Climate niche history of humans
In the current climate, MATs above 29 °C are restricted to small, dark areas in the Sahara region. In 2070, such conditions are projected throughout the shaded area in the worst-case scenario. Background colors represent current MATs.
As Earth’s climate continues to warm, some regions may become unsuitable for human life while conditions in other regions improve. Chi Xu et al. (pp. 11350–11355) examined data from several sources that included global temperature, human population, and land-use estimates dating from the mid-Holocene, 6,000 years ago, to 2015 CE. The authors also estimated future human populations and global climate conditions by 2070 CE to determine where optimal climate conditions may occur. Humans, crops, and livestock are currently concentrated in a narrow subset of suitable climate space, which exhibits a mean annual temperature (MAT) of approximately 11–15 °C. The authors report that such conditions suitable for human life have remained largely the same since the mid-Holocene. The authors predicted that by 2070 approximately 1–3 billion people are likely to live under climate conditions that are warmer than conditions deemed suitable for human life to flourish. The findings suggest the need to enhance human development in areas where adaption to climate change is low. Furthermore, future migration from regions undergoing degradation from climate change to regions with ideal climates may be necessary, according to the authors. — M.S.

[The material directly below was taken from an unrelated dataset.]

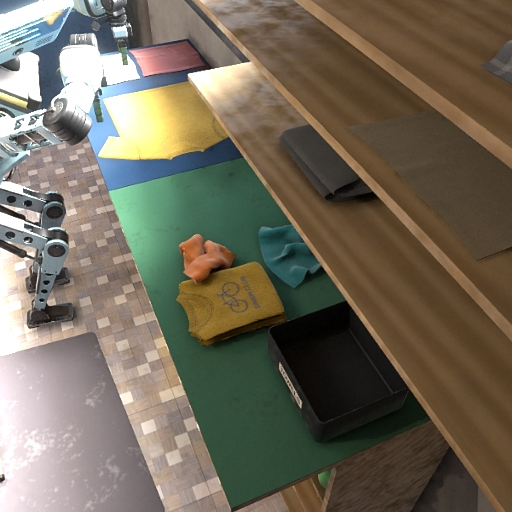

Vocalizations and body movement
Researchers examine links between movement and speech. Image credit: Pixabay/mcmurryjulie.
Human vocal abilities are the most advanced among those of hominins. Hand movements often occur during verbal communication, even when gestures cannot visually enrich speech, such as during phone conversations. To determine whether humans can perceive upper limb movements made in conjunction with vocalizations, Wim Pouw et al. (pp. 11364–11367) recruited three men and three women to phonate a vowel with one breath while moving the arm or wrist at different tempos. Thirty participants listened to 36 of the vocalizations. Although they were unable to see the vocalizer, listeners synchronized their own arm and wrist movements with those of the vocalizer. This phenomenon also occurred with subtle movements that were hard to detect as well as across slow, medium, and fast tempos. However, listeners had slightly more difficulty synchronizing with a vocalizer’s wrist movements than hand movements. The findings suggest that musculoskeletal tensioning of the body constrains speech, which affects the respiratory–vocal system. Communication cues, such as excitement, may be perceived through gesture-induced acoustics, given that the human voice provides information about an individual’s dynamic physical state. — M.S.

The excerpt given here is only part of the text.